Чтобы решить проблему преодоления отчуждения от собственной истории и культуры, необходимо вернуть им достоинство. А также изыскать в прошлом культурные символы, способные интегрировать разорванное настоящее. Элементарный шаг в этом направлении – переосмысление советского прошлого страны. Сейчас оно актуально представлено лишь тремя фрагментами – поверхностным символизмом (музыка гимна), Великой Отечественной войной, а в последнее время – атавистическим воспроизводством схем управления и пропаганды. При этом полностью игнорируются более важные вещи. А именно: существование СССР – это важнейший исторический и политической фактор двадцатого века. Именно здесь были созданы политические, социальные и культурные модели, которым в той или иной мере последовала большая часть населения Земли. Более того, некоторые из этих образцов не потеряли своей привлекательности для многих государств в настоящее время – взять ту же Венесуэлу. Игнорировать этот ресурс – значит топить печь банкнотами. Для сравнения достаточно напомнить, что на одном только изображении Че Гевары построены сейчас целые товарные индустрии.
Кроме того, советское общество аккумулировало совершенно особый социальный опыт. Это опыт существования вопреки пропаганде и вопреки абстрактному схематизму государственного управления. По сути, это уникальный опыт того, как огромная часть общества научилась жить в условиях внутренней эмиграции. Опыт социальной солидарности совершенно особого вида, который сейчас или игнорируется, или оценивается негативно. Тогда как это – уникальное социальное и историческое достояние.

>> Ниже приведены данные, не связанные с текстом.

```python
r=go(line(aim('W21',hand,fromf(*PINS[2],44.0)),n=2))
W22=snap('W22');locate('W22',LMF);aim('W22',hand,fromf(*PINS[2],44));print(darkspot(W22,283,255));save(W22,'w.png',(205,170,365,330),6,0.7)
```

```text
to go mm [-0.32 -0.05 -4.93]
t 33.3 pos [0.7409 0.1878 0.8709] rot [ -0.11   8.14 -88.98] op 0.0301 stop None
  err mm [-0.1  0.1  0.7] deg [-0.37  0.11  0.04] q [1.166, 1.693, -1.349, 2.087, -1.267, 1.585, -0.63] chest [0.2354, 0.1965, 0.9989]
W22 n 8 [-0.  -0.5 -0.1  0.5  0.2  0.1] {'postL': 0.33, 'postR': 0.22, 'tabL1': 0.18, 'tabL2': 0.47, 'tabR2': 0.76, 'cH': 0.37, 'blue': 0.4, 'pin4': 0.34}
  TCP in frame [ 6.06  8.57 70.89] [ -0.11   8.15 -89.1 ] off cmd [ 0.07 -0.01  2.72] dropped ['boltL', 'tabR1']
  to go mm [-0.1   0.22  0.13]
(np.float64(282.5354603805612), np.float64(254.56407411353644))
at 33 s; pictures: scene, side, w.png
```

Если двинуться чуть дальше, то можно заметить, что история Российской империи, СССР, а затем и постсоветской России является уникальной и как образец особого «имперского» образования. То есть государства, которое так и не стало «национальным» государством европейского типа. Сейчас, когда модель национального государства испытывает кризис, исторический опыт России, на пространстве которой многие столетия сосуществуют «цивилизации», обреченные, по известному мнению Хантингтона, на «столкновение», является ценнейшим культурным и социальным ресурсом. В форме определенной социальной технологии этот ресурс может стать не менее ценным, чем энергоносители.
Все перечисленное лежит на поверхности. Но пока эти ресурсы – в статусе полезных ископаемых. Превращение их в капитал сможет более надежно гарантировать членство России в клубе мировых держав, чем переменчивые цены на энергоносители. Современный мир в конечном счете движется в сторону роста нематериальных сегментов экономики.